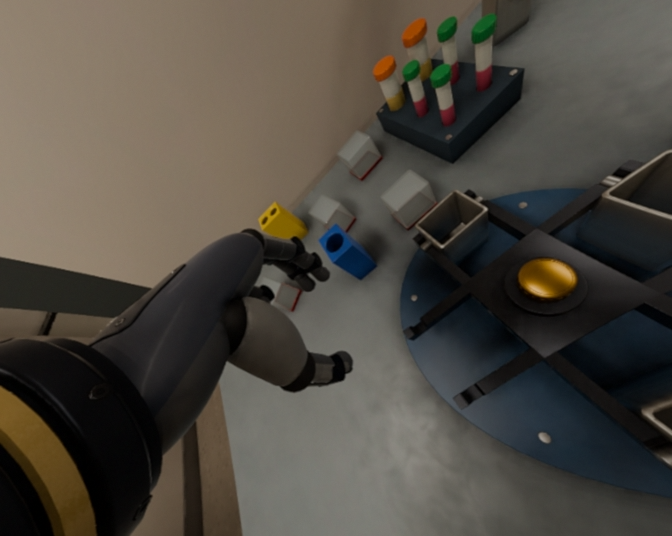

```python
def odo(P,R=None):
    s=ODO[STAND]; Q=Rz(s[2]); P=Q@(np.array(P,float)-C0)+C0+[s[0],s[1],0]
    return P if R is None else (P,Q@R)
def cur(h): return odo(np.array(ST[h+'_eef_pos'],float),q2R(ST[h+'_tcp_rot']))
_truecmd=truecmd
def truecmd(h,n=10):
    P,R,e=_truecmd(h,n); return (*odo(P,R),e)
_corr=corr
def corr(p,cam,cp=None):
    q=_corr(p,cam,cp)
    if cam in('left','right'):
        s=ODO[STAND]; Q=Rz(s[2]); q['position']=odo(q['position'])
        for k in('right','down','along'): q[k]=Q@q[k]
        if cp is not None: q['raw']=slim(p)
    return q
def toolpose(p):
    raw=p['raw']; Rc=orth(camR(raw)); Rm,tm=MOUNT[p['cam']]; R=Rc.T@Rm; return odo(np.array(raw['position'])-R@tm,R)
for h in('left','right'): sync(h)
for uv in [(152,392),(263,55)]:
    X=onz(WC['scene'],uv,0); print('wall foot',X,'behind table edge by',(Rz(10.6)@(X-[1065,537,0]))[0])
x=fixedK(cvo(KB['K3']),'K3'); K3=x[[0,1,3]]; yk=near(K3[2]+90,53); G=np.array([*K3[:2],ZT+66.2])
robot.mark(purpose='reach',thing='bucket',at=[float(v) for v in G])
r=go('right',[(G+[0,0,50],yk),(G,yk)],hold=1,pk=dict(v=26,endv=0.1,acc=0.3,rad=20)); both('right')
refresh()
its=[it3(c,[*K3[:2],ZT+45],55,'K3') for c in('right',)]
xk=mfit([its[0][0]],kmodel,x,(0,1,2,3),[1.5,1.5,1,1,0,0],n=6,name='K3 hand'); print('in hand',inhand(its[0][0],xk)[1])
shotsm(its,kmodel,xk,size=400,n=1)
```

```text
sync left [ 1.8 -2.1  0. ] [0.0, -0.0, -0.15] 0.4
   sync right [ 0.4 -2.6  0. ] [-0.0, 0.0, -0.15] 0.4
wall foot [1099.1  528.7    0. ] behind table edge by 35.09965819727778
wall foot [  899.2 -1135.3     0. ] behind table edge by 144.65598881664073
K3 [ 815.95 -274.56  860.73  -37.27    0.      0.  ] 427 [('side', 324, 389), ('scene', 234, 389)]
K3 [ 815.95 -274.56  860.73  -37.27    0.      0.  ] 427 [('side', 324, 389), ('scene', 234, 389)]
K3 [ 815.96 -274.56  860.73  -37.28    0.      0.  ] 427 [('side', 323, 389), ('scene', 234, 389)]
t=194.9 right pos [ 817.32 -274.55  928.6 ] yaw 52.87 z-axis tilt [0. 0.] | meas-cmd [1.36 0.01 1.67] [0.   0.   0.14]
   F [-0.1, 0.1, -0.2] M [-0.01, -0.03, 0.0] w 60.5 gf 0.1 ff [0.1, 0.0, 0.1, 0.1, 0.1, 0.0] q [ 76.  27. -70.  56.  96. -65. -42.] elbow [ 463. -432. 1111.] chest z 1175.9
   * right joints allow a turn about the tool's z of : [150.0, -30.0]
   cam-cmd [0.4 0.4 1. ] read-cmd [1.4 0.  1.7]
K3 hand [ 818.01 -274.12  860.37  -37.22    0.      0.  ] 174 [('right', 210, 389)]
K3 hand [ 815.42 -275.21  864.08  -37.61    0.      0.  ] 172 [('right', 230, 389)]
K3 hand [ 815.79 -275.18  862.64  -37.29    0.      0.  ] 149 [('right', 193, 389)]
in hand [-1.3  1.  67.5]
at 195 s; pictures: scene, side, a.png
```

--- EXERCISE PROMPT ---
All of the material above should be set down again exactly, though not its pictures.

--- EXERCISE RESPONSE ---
```python
def odo(P,R=None):
    s=ODO[STAND]; Q=Rz(s[2]); P=Q@(np.array(P,float)-C0)+C0+[s[0],s[1],0]
    return P if R is None else (P,Q@R)
def cur(h): return odo(np.array(ST[h+'_eef_pos'],float),q2R(ST[h+'_tcp_rot']))
_truecmd=truecmd
def truecmd(h,n=10):
    P,R,e=_truecmd(h,n); return (*odo(P,R),e)
_corr=corr
def corr(p,cam,cp=None):
    q=_corr(p,cam,cp)
    if cam in('left','right'):
        s=ODO[STAND]; Q=Rz(s[2]); q['position']=odo(q['position'])
        for k in('right','down','along'): q[k]=Q@q[k]
        if cp is not None: q['raw']=slim(p)
    return q
def toolpose(p):
    raw=p['raw']; Rc=orth(camR(raw)); Rm,tm=MOUNT[p['cam']]; R=Rc.T@Rm; return odo(np.array(raw['position'])-R@tm,R)
for h in('left','right'): sync(h)
for uv in [(152,392),(263,55)]:
    X=onz(WC['scene'],uv,0); print('wall foot',X,'behind table edge by',(Rz(10.6)@(X-[1065,537,0]))[0])
x=fixedK(cvo(KB['K3']),'K3'); K3=x[[0,1,3]]; yk=near(K3[2]+90,53); G=np.array([*K3[:2],ZT+66.2])
robot.mark(purpose='reach',thing='bucket',at=[float(v) for v in G])
r=go('right',[(G+[0,0,50],yk),(G,yk)],hold=1,pk=dict(v=26,endv=0.1,acc=0.3,rad=20)); both('right')
refresh()
its=[it3(c,[*K3[:2],ZT+45],55,'K3') for c in('right',)]
xk=mfit([its[0][0]],kmodel,x,(0,1,2,3),[1.5,1.5,1,1,0,0],n=6,name='K3 hand'); print('in hand',inhand(its[0][0],xk)[1])
shotsm(its,kmodel,xk,size=400,n=1)
```

```text
sync left [ 1.8 -2.1  0. ] [0.0, -0.0, -0.15] 0.4
   sync right [ 0.4 -2.6  0. ] [-0.0, 0.0, -0.15] 0.4
wall foot [1099.1  528.7    0. ] behind table edge by 35.09965819727778
wall foot [  899.2 -1135.3     0. ] behind table edge by 144.65598881664073
K3 [ 815.95 -274.56  860.73  -37.27    0.      0.  ] 427 [('side', 324, 389), ('scene', 234, 389)]
K3 [ 815.95 -274.56  860.73  -37.27    0.      0.  ] 427 [('side', 324, 389), ('scene', 234, 389)]
K3 [ 815.96 -274.56  860.73  -37.28    0.      0.  ] 427 [('side', 323, 389), ('scene', 234, 389)]
t=194.9 right pos [ 817.32 -274.55  928.6 ] yaw 52.87 z-axis tilt [0. 0.] | meas-cmd [1.36 0.01 1.67] [0.   0.   0.14]
   F [-0.1, 0.1, -0.2] M [-0.01, -0.03, 0.0] w 60.5 gf 0.1 ff [0.1, 0.0, 0.1, 0.1, 0.1, 0.0] q [ 76.  27. -70.  56.  96. -65. -42.] elbow [ 463. -432. 1111.] chest z 1175.9
   * right joints allow a turn about the tool's z of : [150.0, -30.0]
   cam-cmd [0.4 0.4 1. ] read-cmd [1.4 0.  1.7]
K3 hand [ 818.01 -274.12  860.37  -37.22    0.      0.  ] 174 [('right', 210, 389)]
K3 hand [ 815.42 -275.21  864.08  -37.61    0.      0.  ] 172 [('right', 230, 389)]
K3 hand [ 815.79 -275.18  862.64  -37.29    0.      0.  ] 149 [('right', 193, 389)]
in hand [-1.3  1.  67.5]
at 195 s; pictures: scene, side, a.png
```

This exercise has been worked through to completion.